Her look lingers over the glass vials.
“There is no end here for you but your own end.” Fama’s voice is a soft-silk sigh, her breath a thin caress. “No tears, Cecile; you are stronger than that. Know that you are not the first young wife to succumb in such a way, and you will not be the last.” Her smile is thin and throaty, as though her lips creak with it, and two fingers sink into her worn robe to emerge with something dangling in-between them. Cecile watches the bottle from her mirror, captivated by the colorless liquid that swishes among the glass walls.
“Two drops is all it will take.” Fama’s tone is as lulling as ever; those fingers brush her hair apart. “Tasteless when diluted in wine.”
Something stirs inside her, and Cecile clamps a palm over her midsection, mouth pallid with an emerging guilt.
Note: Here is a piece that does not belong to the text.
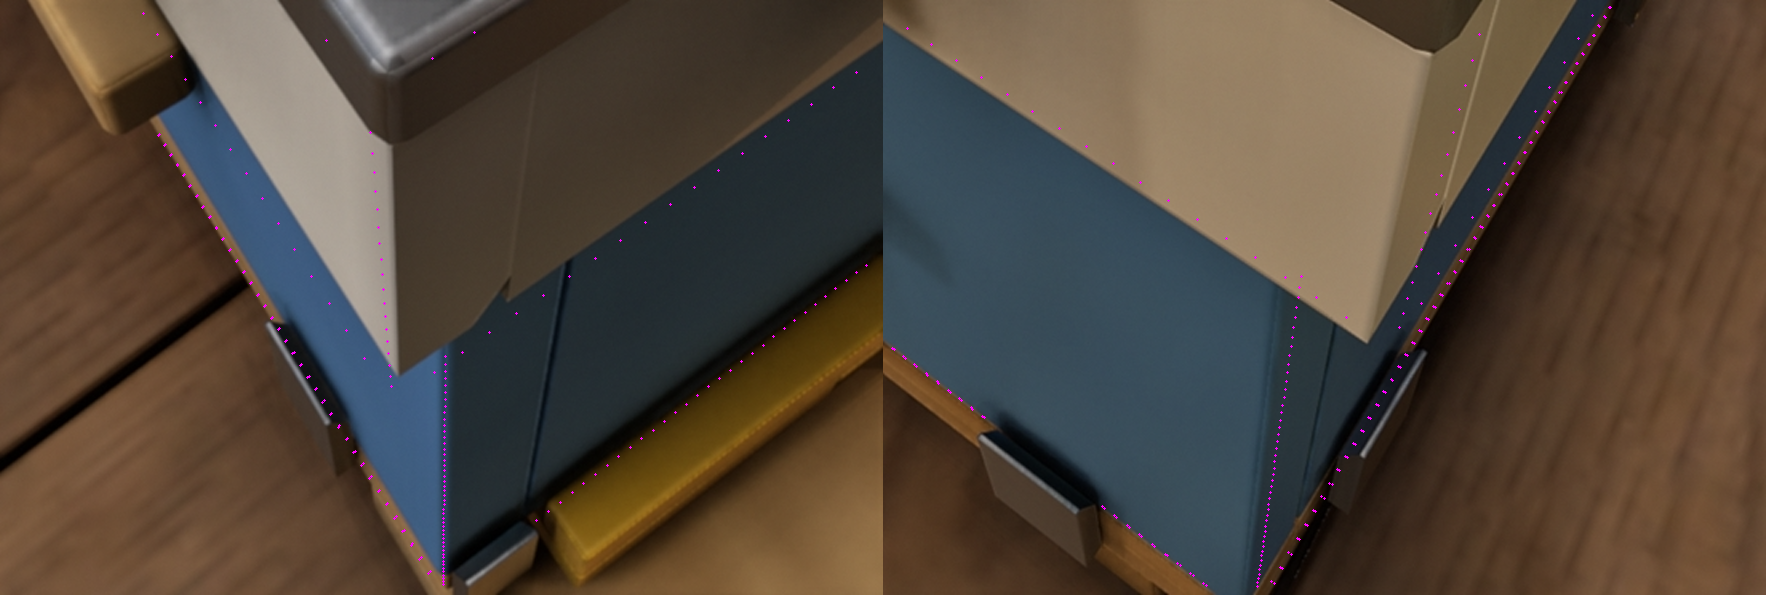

“But his child…” she starts, stumbles, and stops herself. His child. His property. She knows that he values the baby on the same level he now sees her; it would sooner end up by the doorstep or shoved down a sooty alleyway by one of the servants. No, better yet to take what belongs to him. A greater agony she could not hope to draw than to leave him bereft of his own possession.
“You will not leave me, will you?” She is a child again; weak, clinging. That smile curls before her eyes, and she feels the airy kiss fall against her jeweled scalp. The black eyes are filled with an edgy hunger.
“Never, my lady. Not until all is done.” The bottle is warm against Cecile’s eager palm.